「陸前高田市における人的被害の特徴(速報)」を公表します
静岡大学防災総合センター牛山研究室では,岩手県陸前高田市役所の協力を得て,東日本大震災にともなう同市内の人的被害(犠牲者)に関する解析を進めている.今回,犠牲者居住地に関する集計結果が得られたので,速報として報告する.なお,データについては現在精査を進めており,今後集計結果が変化する可能性がある.
主な結果を要約すると以下の通りである.
- 陸前高田市の死者・行方不明者数は1月13日現在1852人.浸水域人口に対する犠牲者率は11.13%で,宮城県女川町(11.63%)に次いで多い.この犠牲者率は近年の日本の自然災害としては極端に高いが,岩手県内では明治三陸地震津波時の犠牲者率よりは低い傾向にあり,陸前高田市も同様である.

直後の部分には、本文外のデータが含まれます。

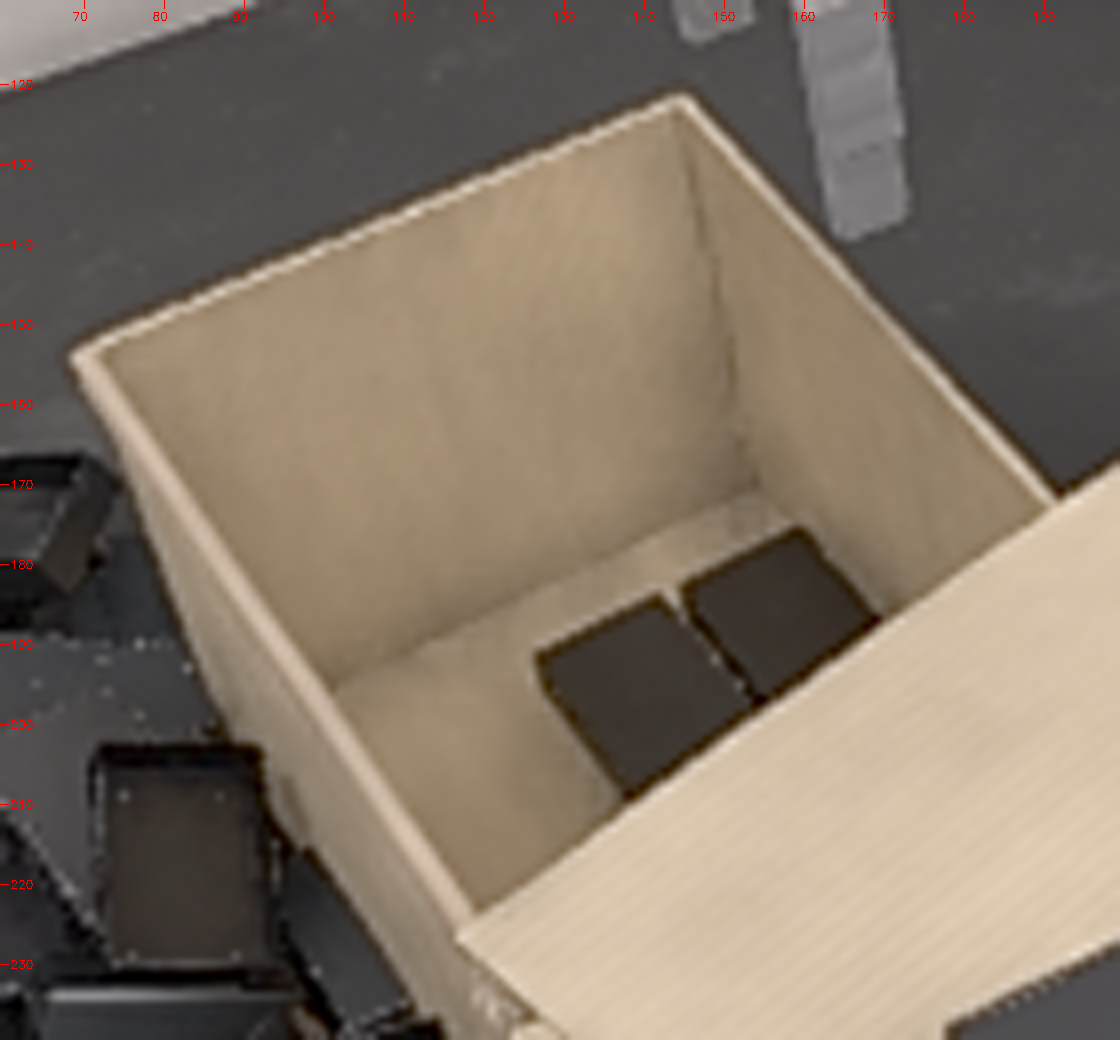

- 標高が低く(平均標高5m以下),人口密度の高い(おおむね1000人/km2以上)地区で犠牲者率が高い(おおむね20%以上)傾向が見られる.
- 海岸近くでも,標高が高く人口密度の低い地区では犠牲者率が低く,標高が低く人口密度も低い地区も同様である.
- 陸前高田市では,海岸近くの低地にもともと定住人口が少なく,海岸近くの低地(想定浸水深が深い)場所で犠牲者率が低い(あるいは高い)といった傾向は読み取れない.